既存でやらなければならない事が出来ている(これ以上出来ない)ので、「藁をも掴む思いで」話題の新規事象に手を出しているだけではないでしょうか?もっと既存を精一杯やっていると思わずに、再度基本に忠実に見直す事から始めるべきではないのでしょうか?第三者から見るとまだまだ出来ているとは見受けられません。
確かに、既存のメンバーでこれ以上出来ないと認識する事は経営者としての現状認識としては正しいと思われますが、これ以上出来ない既存の人材に新しい事が成功させられるのでしょうか?甚だ疑問なのです。
新規事業に手を出す事を否定しているのではなく、出来る自社組織の構築の前の外部依存も正解なのですが、何時かは社内での内製化に向けた手順(外部委託の目線構築)の上に、外製化から入るべきではないでしょうか?
小職には不思議なのです。「目標設定(今までの営業利益率の最低2倍とか、営業利益額が全体の5%をクリアしたいとか、3年間で単年度黒字化してその後3年で累積赤字をクリアできて、それ以降は貯金になる等)し、その目標を設定・開示の上、達成(結果を出して)してから言ってください」と言いたいのです。
某シャツメーカーのSC内のオーダー店は、ゲージサンプルをふんだんに置き、お客様にご紹介し、そのものが必要ならその見本をその場でお持ち帰り頂き、お店がその商品を客注として自社にオーダーして見本として店頭に戻す対応をしている事をお聞きしました。要は如何に在庫をもたないでビジネスをすることを模索しているのですが、そのようなビジネスが継続している事はそうありえません。
経済の原則とも言われる「利は元にあり」(リスクのない処に利益はない)という言葉は嘘なのでしょうか?現在の営業利益率の低いビジネスは殆どリスクヘッジをしている事業ではないのでしょうか?確かにリスクは小さい方が良いのですが、研鑽の上最低限のリスクまで避けて通っている「漬け」が表面化してきていると思われるのですが、
ビジネスとは営業利益額・率の高いビジネスを広げ、営業利益額・率の低い事業の縮小しか企業の維持・存続はありえないのです。
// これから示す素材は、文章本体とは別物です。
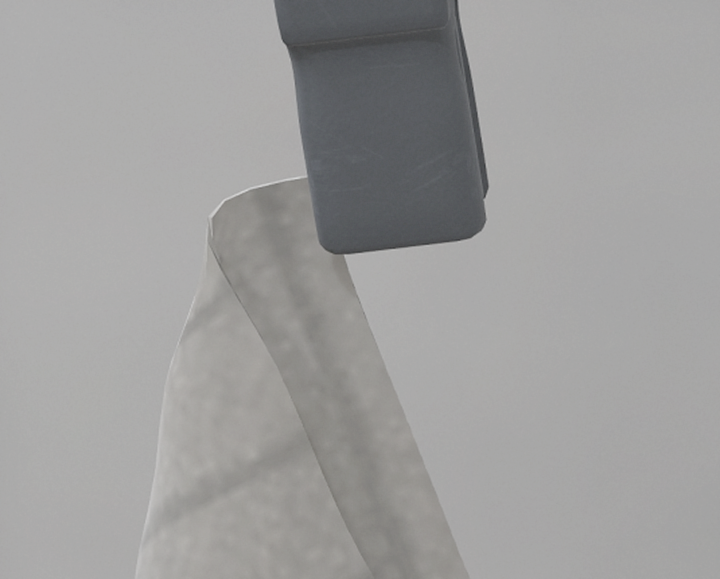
確かに現在の百貨店は限定商品と先行発売しか売れていないのが実情なのですが、それだけの集積で全体の売上や利益が確保出来る事はありません。この「売らない店」を標榜するのは、小売業は「小売らない業」や「後で売る業」に改名すべきでは、また、このような事象で継続できるのなら、今迄はなんだったのか?
手を出した後に検証しない企業やマスコミが放置されるのはいかがなものか?消える時は自然消滅なのです。「結果検証のない新しいネーミングの事業の乱立」(やりっぱなし)がいつ終わるのでしょうか?
弊社のコンセプトでもある「お客様の立場でのプロの目線で商品や売場の課題を発見し、
プロの業で改善・改革策を提案」する業務なのですが、下記署名のURL(ブログ)にも気付きを散りばめています。
ヒントとお金は現場に落ちているのです。見つける目線(気付き)と拾う体力があれば大丈夫ですが、如何に身に着けるか?
現在は自社・自店がこれからどうあるべきか、それに向かって現状からどう進むべきかを構築する必要に迫られてきています。経済環境は間違いなく変化の兆しが見えています。どう変わるのかは別として、その中での自社・自店は何をすべきかが問われているのです。
是非とも、健全なる企業経営に向けて、早急に改善・改革される事を祈念致します。